Illinois Law Firm Pays $27.5 Million for Age Discrimination
January 23rd, 2008 Posted by AmeliaAn international law firm recently settled an EEOC suit for age discrimination by paying $27.5 million to 31 former partners. The law firm of Sidley, Austin, Brown and Wood denies EEOC allegations that law partners were forced out of the partnership due to their age, but the settlement has been approved by a federal judge.
The payment will be divided amongst the 32 claimants, many former partners who were forced out under a 1999 reorganization. Included in those claimants are also partners who have been forced out since Sidley, Austin’s implementation of a mandatory retirement policy in 1978.
Under the terms of the settlement, the average payout for each employee is just under $860,000. The highest payment to any one former partner is $1,835,510.
In 2005, the EEOC brought suit against Sidley, Austin under the federal Age Discrimination in Employment Act or ADEA. The ADEA prohibits discrimination based on age against workers who are over the age of 40. The ADEA or Age Discrimination in Employment Act of 1967 applies to employers with 20 or more employees and prohibits making employment decisions based on age, including hiring, termination, promotions, training, salary and benefits.
Sidley, Austin, Brown & Wood launched a creative defense in the case, as one might expect from a law firm. While Sidley, Austin did not deny forcing the partners out, it argued that partners in a law firm are not “employees” under the ADEA. That argument has been overturned, and as part of the agreement the firm agrees that “each person for whom EEOC has sought relief in this matter was an employee with the meaning of the ADEA.”
The settlement also includes an injunction that bars Sidley, Austin from terminating, expelling, retiring, or reducing the compensation of partners, or changing their partnership status due to age. The firm is also prohibited from creating or perpetuating any informal or formal policy requiring that partners retire once they reach a certain age. Any policy requiring that the remaining partners give permission for a partner to continue to practice once he or she reaches a certain age, is also prohibited.
“This case has been closely followed by the legal community as well as by professional services providers generally,” Says Ronald S. Cooper, general counsel of the EEOC. “It shows that EEOC will not shrink from pursuing meritorious claims of employment discrimination wherever they are found. Neither the relative status of the protected group members not the resources and sophistication of the employer were dispositive here.”

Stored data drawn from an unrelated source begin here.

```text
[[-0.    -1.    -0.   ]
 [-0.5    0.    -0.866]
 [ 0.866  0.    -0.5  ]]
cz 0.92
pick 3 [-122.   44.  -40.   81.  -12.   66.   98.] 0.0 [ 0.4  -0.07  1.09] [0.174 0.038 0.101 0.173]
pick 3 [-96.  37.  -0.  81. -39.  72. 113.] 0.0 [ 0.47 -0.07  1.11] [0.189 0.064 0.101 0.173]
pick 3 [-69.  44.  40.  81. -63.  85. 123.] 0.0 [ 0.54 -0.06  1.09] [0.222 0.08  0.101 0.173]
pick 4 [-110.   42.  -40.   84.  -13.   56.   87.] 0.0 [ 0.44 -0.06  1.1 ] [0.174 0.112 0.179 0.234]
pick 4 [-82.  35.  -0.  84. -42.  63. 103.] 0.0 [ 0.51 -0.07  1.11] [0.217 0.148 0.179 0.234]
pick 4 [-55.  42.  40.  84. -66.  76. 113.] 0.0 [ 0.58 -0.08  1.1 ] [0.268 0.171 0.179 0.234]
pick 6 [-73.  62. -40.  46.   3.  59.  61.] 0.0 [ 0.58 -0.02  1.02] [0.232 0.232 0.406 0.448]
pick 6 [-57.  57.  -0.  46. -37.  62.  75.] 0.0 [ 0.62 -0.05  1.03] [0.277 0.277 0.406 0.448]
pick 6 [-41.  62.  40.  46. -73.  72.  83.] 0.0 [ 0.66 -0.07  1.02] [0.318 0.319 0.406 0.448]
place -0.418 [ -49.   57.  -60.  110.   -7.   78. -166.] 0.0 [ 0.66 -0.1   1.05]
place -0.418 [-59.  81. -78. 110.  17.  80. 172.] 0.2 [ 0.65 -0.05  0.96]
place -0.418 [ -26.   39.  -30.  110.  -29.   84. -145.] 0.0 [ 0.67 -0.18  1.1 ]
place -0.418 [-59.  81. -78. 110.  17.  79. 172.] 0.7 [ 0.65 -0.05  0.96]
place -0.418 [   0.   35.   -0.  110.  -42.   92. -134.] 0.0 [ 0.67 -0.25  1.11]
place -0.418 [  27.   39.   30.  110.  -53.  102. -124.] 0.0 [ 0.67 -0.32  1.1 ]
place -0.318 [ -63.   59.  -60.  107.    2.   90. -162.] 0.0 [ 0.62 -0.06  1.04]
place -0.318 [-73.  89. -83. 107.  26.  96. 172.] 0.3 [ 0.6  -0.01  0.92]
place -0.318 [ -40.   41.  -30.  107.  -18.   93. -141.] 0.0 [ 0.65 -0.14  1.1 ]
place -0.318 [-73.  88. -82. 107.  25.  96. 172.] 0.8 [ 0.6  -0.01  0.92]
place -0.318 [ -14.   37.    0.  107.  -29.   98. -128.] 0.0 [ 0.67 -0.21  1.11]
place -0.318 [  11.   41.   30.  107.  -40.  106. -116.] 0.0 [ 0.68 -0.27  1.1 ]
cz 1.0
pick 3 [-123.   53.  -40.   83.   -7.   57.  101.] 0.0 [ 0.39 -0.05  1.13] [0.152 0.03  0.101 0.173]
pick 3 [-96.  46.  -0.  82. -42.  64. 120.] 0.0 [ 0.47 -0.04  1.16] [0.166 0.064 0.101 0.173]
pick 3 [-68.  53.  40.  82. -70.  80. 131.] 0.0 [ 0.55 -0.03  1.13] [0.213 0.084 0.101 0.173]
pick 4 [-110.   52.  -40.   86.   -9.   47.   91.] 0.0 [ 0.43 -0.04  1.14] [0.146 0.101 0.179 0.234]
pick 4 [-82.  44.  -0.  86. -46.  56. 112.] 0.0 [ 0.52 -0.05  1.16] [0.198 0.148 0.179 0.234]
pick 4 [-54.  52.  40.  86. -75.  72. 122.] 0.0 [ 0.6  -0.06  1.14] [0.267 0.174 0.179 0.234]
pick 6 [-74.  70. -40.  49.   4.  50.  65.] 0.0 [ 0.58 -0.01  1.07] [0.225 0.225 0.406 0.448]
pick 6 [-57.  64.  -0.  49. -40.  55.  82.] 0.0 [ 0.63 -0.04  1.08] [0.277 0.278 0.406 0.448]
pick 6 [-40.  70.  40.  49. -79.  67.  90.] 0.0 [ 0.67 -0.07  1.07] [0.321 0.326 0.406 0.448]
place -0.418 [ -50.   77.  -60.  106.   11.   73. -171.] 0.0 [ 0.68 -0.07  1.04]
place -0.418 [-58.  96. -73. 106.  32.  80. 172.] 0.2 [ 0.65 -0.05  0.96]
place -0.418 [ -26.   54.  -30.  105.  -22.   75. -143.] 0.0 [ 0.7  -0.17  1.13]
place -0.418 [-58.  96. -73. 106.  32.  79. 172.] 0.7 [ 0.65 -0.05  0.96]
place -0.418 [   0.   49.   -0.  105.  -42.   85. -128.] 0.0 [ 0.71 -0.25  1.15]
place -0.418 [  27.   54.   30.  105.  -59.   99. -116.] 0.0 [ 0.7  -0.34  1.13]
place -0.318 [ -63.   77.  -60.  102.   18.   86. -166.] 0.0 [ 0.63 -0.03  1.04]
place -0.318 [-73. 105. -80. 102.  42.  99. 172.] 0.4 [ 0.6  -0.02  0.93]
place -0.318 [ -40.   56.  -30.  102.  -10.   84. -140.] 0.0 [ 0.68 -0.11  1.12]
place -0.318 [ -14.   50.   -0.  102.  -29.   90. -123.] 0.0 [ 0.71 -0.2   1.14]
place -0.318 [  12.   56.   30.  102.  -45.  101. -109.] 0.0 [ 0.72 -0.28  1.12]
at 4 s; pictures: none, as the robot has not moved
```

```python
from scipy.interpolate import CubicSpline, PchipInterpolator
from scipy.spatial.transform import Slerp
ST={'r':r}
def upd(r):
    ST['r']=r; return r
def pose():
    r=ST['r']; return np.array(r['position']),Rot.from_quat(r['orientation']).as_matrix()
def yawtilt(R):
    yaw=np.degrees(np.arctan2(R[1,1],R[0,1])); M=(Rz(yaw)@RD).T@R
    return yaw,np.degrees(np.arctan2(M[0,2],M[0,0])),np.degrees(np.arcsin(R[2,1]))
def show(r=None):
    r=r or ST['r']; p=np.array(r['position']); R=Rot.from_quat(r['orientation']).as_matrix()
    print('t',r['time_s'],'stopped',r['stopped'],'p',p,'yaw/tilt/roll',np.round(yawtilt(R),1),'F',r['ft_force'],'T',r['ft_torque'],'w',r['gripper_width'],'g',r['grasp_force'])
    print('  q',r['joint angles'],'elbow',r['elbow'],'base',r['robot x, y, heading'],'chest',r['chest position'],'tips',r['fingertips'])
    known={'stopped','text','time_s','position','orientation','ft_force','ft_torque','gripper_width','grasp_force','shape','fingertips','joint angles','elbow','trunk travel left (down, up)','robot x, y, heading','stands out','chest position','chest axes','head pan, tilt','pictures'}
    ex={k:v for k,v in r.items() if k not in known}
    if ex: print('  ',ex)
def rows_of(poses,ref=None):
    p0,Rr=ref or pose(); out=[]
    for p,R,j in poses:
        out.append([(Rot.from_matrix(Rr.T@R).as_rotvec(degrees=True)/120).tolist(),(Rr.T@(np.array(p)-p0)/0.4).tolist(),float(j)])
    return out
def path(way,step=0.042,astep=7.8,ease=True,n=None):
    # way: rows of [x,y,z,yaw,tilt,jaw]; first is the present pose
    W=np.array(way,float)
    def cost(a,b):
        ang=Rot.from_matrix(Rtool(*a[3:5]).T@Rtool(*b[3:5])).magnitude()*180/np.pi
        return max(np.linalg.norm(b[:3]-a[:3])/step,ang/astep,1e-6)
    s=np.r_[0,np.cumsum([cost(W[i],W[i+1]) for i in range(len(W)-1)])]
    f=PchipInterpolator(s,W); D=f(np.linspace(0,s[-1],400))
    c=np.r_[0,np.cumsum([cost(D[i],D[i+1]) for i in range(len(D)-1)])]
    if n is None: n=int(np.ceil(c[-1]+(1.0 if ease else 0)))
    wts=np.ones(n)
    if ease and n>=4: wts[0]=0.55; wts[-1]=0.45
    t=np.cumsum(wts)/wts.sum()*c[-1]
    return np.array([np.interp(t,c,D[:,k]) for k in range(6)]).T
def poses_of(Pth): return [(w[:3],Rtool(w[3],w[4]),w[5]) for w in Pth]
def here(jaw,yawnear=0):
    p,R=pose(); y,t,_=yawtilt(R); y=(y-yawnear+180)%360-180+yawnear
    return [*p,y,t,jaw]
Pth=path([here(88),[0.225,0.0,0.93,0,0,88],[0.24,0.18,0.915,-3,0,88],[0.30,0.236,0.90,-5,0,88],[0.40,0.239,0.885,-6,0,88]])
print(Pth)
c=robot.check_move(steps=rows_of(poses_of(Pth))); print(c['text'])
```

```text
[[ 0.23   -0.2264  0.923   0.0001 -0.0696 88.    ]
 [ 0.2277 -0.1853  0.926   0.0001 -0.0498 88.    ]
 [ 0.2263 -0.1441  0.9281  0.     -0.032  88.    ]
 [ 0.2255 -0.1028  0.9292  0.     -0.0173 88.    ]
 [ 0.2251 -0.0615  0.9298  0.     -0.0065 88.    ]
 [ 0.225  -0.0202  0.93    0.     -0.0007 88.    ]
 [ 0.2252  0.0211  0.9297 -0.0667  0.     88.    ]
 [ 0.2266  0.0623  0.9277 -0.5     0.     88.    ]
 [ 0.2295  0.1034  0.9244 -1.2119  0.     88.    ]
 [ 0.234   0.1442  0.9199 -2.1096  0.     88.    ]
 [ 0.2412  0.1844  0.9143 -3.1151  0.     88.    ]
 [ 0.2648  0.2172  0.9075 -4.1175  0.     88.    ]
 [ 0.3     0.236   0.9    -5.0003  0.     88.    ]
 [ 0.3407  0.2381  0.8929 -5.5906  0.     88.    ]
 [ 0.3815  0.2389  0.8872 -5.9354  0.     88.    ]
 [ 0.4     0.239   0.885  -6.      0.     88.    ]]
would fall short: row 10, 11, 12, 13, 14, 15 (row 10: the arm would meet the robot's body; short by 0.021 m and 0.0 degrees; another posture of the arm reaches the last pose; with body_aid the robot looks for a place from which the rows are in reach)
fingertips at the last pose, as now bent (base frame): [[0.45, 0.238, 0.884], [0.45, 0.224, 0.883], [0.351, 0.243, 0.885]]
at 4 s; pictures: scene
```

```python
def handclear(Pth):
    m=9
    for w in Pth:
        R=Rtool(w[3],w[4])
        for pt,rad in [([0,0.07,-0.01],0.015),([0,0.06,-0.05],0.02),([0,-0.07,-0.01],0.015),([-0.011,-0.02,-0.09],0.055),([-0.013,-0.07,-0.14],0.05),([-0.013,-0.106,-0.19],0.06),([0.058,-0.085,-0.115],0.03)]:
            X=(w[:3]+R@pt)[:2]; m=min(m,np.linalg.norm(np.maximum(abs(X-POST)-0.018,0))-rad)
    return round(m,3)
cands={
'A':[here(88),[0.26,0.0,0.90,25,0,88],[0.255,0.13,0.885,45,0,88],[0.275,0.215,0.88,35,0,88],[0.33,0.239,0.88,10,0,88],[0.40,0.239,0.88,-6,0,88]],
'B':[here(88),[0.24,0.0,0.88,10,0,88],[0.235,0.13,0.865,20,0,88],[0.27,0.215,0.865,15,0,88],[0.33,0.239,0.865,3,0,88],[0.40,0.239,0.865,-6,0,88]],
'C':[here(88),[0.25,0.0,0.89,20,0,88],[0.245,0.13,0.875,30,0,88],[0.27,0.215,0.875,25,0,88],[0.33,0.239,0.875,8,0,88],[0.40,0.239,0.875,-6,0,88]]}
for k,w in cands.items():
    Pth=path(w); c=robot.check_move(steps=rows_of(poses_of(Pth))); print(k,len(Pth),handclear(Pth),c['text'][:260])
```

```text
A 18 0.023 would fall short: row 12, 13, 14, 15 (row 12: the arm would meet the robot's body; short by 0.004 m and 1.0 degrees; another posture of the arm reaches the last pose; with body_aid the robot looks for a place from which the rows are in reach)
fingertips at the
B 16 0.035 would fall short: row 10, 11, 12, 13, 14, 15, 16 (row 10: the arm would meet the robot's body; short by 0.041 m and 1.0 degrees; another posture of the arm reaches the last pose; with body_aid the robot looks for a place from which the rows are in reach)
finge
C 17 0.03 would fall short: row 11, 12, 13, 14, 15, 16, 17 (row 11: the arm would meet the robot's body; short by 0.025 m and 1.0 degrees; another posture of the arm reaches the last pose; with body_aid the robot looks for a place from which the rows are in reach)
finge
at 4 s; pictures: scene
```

This landmark case determined that except for a very few managing partners at the top, most “partners” at Sidley, Austin appeared to be ordinary employees “not unlike their colleagues at parallel levels in the business community” argued the EEOC. Therefore, the partners were covered by the ADEA.
A major issue was the fact that the firm’s attorneys had no voice in the control of the firm, and could be fired without notice, or without the consent of their fellow attorneys, just like any other employee.
According to the firm’s website, Sidley, Austin, Brown & Wood, based in Chicago, has 1,800 attorneys on three continents with offices in Dallas, Los Angeles, New York, San Francisco, Washington, D.C., Beijing, Brussels, Geneva, Hong Kong, London, Shanghai, Singapore and Tokyo.
In addition to enforcing the ADEA, the Equal Employment Opportunity Commission or EEOC also enforces a number of other laws protecting workers from discrimination. This includes Title VII of the Civil Rights Act of 1964 which prohibits discrimination in employment based on race, color, religion, sex or national origin. The law also protects employees who file complaints about discrimination from retaliation. The EEOC also enforces the Equal Pay Act of 1963, which prohibits gender-based wage discrimination. In addition, the EEOC enforces the Rehabilitation Act of 1973, which prohibits employment discrimination against people with disabilities in the federal sector and the ADA, or Americans with Disabilities Act, which prohibits discrimination against people with disabilities in the private sector.